Клаус подошел и нежно обнял Поли.
— Что, господин Берк, — спросила она встревоженно, — плохие новости?
— Я и сам, тетушка Поли, еще не знаю, какая это новость, — ответил Клаус и, обернувшись к Диане, медленно проговорил: — Еду на Кавказ…
С тех пор как впервые, еще мальчишкой, Клаус побывал там, увидел двуглавый Эльбрус, Кавказ неотвратимо манил его. Живя в Батуми, где доктор Берк был консулом, Клаус много раз бывал в горах Кавказа. Бывал и начинающим альпинистом, бывал позже и в роли инструктора, но на всю жизнь запомнилось ему лето тридцать восьмого года. Тогда его вместе с Гансом Штауфендорфом, который гостил в то лето у них в Батуми, пригласил знакомый отца — местный врач и альпинист Сеид Залиханов в лагерь «Рот-фронт».
Лагерь располагался в живописном ущелье. Двадцать дней пробыли они с Гансом в этом лагере.
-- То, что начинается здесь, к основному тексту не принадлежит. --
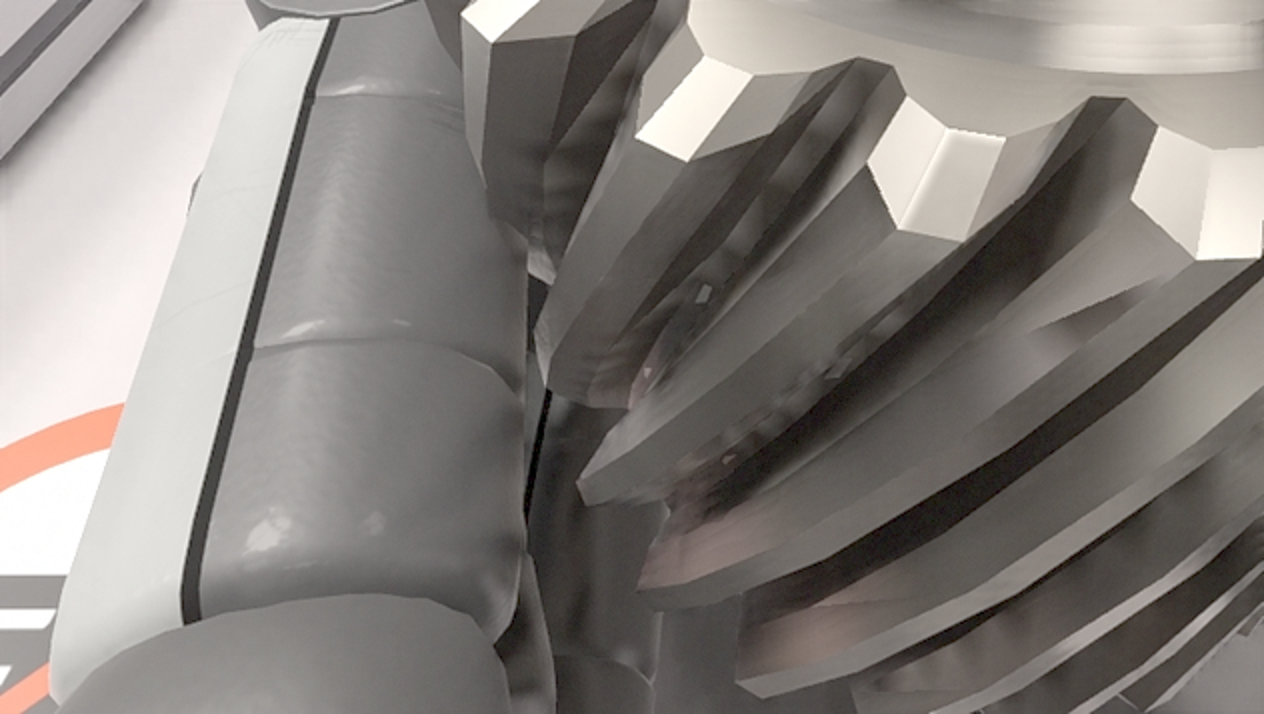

То были незабываемые дни. Клаус полюбил горные ночи. Обычно после ужина альпинисты зажигали огромный костер и собирались вокруг него. Негромкими голосами, словно боясь разбудить задремавший неподалеку Эльбрус, пели песни.
Особенно запомнилась Клаусу песня о перевале, которую сочинили сами альпинисты. Запевала ее Оля — маленькая, щуплая девушка. В брюках и штормовке, подстриженная под мальчика, она казалась подростком-сорванцом. Оля брала в руки гитару, склонялась над ней, и тогда ее выгоревшие на солнце и без того светлые волосы падали на лоб, закрывая глаза. Она резким кивком головы отбрасывала их и, щурясь на свет костра, запевала. Клаус не помнит всей песни, но в память врезались слова припева:
Все ближе кажется вершина,
С откоса рушится обвал.
А до нее еще пройти нам —
За перевалом
Перевал.
За перевалом —
Перевал.
Немудреная мелодия задушевно, звучала в ночи. В низком небе плыла низкая луна, и под ее светом снежные вершины покрывались нежной голубизной. А глубоко на дне ущелья, занавешенном густыми облаками, грохотала по камням бурная речка Ненскра.
Клаус и Ганс крепко тогда подружились с русскими ребятами. Особенно близко Клаус сошелся с начальником отряда Степаном Рокотовым — спокойным и добродушным парнем. Иногда они просиживали у костра до рассвета. Благо Клаус за годы жизни в Батуми научился не только понимать русский язык, но и довольно сносно изъясняться. Клаус рассказывал новому другу об Альпах…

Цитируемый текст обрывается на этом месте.